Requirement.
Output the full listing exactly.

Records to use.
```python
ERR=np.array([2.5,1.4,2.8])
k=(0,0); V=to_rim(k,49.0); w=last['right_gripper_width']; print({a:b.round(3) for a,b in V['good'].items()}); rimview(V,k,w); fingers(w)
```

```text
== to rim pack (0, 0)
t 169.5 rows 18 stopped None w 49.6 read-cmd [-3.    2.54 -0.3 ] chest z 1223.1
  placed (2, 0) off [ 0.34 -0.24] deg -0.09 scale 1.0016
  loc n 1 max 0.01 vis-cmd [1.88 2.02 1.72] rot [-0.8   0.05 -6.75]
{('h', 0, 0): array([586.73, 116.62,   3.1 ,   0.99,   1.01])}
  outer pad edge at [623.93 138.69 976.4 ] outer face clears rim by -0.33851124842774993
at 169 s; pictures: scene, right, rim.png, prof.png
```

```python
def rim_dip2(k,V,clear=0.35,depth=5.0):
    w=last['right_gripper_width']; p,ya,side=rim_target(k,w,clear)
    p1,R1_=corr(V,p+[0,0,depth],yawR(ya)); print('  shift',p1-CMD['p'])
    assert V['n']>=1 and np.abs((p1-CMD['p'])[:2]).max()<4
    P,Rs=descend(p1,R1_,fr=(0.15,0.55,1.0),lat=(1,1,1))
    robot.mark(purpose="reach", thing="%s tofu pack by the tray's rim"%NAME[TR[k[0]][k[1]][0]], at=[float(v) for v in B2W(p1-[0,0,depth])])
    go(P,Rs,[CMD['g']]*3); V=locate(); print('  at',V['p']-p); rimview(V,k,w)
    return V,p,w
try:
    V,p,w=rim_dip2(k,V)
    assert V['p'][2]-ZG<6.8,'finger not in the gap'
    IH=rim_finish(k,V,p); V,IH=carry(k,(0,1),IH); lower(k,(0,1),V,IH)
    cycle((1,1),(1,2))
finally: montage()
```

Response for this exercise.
```python
ERR=np.array([2.5,1.4,2.8])
k=(0,0); V=to_rim(k,49.0); w=last['right_gripper_width']; print({a:b.round(3) for a,b in V['good'].items()}); rimview(V,k,w); fingers(w)
```

```text
== to rim pack (0, 0)
t 169.5 rows 18 stopped None w 49.6 read-cmd [-3.    2.54 -0.3 ] chest z 1223.1
  placed (2, 0) off [ 0.34 -0.24] deg -0.09 scale 1.0016
  loc n 1 max 0.01 vis-cmd [1.88 2.02 1.72] rot [-0.8   0.05 -6.75]
{('h', 0, 0): array([586.73, 116.62,   3.1 ,   0.99,   1.01])}
  outer pad edge at [623.93 138.69 976.4 ] outer face clears rim by -0.33851124842774993
at 169 s; pictures: scene, right, rim.png, prof.png
```

```python
def rim_dip2(k,V,clear=0.35,depth=5.0):
    w=last['right_gripper_width']; p,ya,side=rim_target(k,w,clear)
    p1,R1_=corr(V,p+[0,0,depth],yawR(ya)); print('  shift',p1-CMD['p'])
    assert V['n']>=1 and np.abs((p1-CMD['p'])[:2]).max()<4
    P,Rs=descend(p1,R1_,fr=(0.15,0.55,1.0),lat=(1,1,1))
    robot.mark(purpose="reach", thing="%s tofu pack by the tray's rim"%NAME[TR[k[0]][k[1]][0]], at=[float(v) for v in B2W(p1-[0,0,depth])])
    go(P,Rs,[CMD['g']]*3); V=locate(); print('  at',V['p']-p); rimview(V,k,w)
    return V,p,w
try:
    V,p,w=rim_dip2(k,V)
    assert V['p'][2]-ZG<6.8,'finger not in the gap'
    IH=rim_finish(k,V,p); V,IH=carry(k,(0,1),IH); lower(k,(0,1),V,IH)
    cycle((1,1),(1,2))
finally: montage()
```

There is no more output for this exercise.